Again the threat from the authorities is back, but it’s even worse than last time – the sports, the attitude, the horrors that Annah faces are so horrible I can’t even really describe it. Everything is bleak, and I admired her strength that she kept fighting even through all of this. And what for? For love, for a chance at happiness, for life. It’s just so heart breaking and achingly beautiful all at the same time.

I loved the flip side of getting to know the other half of the twin set. Gabry’s point of view guided us through the second book, and now we got to see her twin Annah’s side to life. In the second book I didn’t like the sound of this other twin, the selfish one that left Gabry alone in the forest. So it was strange to suddenly find myself caring about her and seeing Gabry as the nasty one, because she had had an easier time of it and she had already found love. Annah was tortured, and was the hardest and most brittle narrator we’ve had, but she’s also seen more, in some ways survived more, and it was fascinating to grow form that tiny perspective of the village in book 1 to come to this massive city and watching it destruct.

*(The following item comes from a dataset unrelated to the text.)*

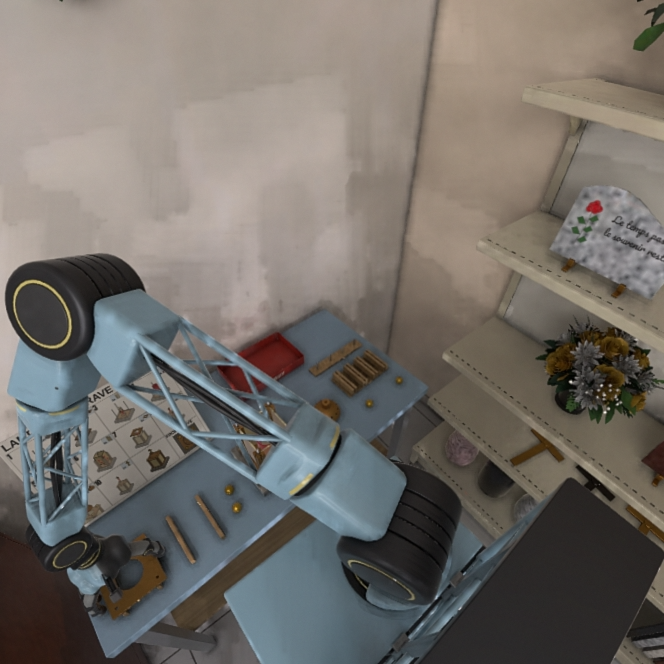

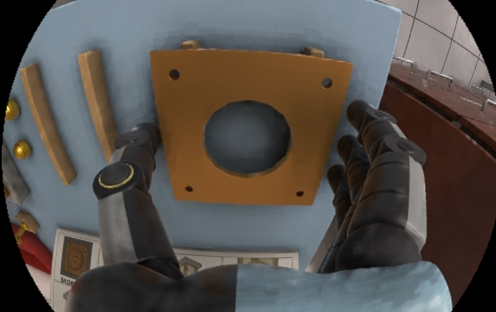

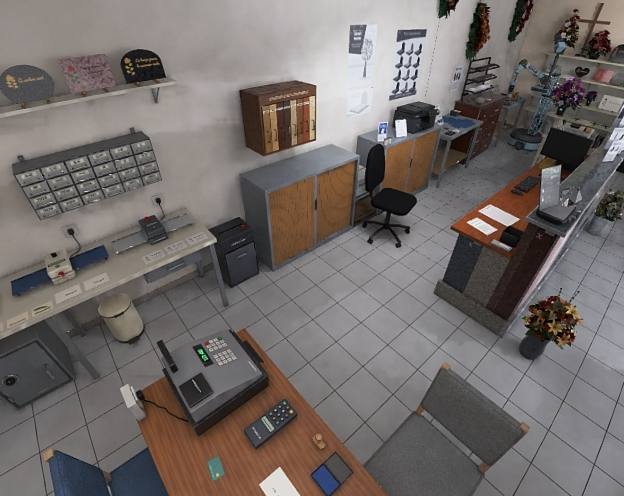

Annah suffered from so many normal problems of teenage girls – feeling ugly, un-beautiful, broken and hard and impossible to love, and terrified to care about others in case they let her down. I cried for her, and was so amazed at her tenacity to keep going, and I think of all the narrators, she ultimately has become my favourite.

And I loved the ending. Through all of the horrors of the book (and let me tell you, it does not let up until the last page or so.) it was nice just to take a breath and go you know, it might maybe just about be ok. Ryan isn’t afraid to waft the possibility of a happy ending at you, and then go, no, not yet – let’s put some more high terror in there before any of that mush happens.

So after all that, it was amazing to finally come to the conclusion (as far as I’m aware) of the series. I think of all the books this was my favourite, but it only became that because of the build-up we’ve had over the previous two books. Without those behind it I don’t think the impact would have been the same. So if you’re looking for a new dystopian series, get going with the first book ‘The Forest of Hands and Teeth’ and if you’re already immersed in the series, go and get hold of ‘The Dark and Hollow Places’ it’s an incredible finale to a truly great series.

1 comment:

  1. I love the way the relationship between Cather and Annah developed. They are two very broken people who think that they can never be loved by anyone. Cather has the virus alive inside of him and Annah has extensive scarring on the left side of her body. These two flaws are what they hate about themselves but make them unique to each other. Throughout the book, they're both trying to tell the other one not to worry about the flaw because they love it but they're having a hard time loving themselves.

    Overall, I really enjoyed the ending of a great trilogy that I've come to love. The ending is so open that it allows the reader to fill in the blank.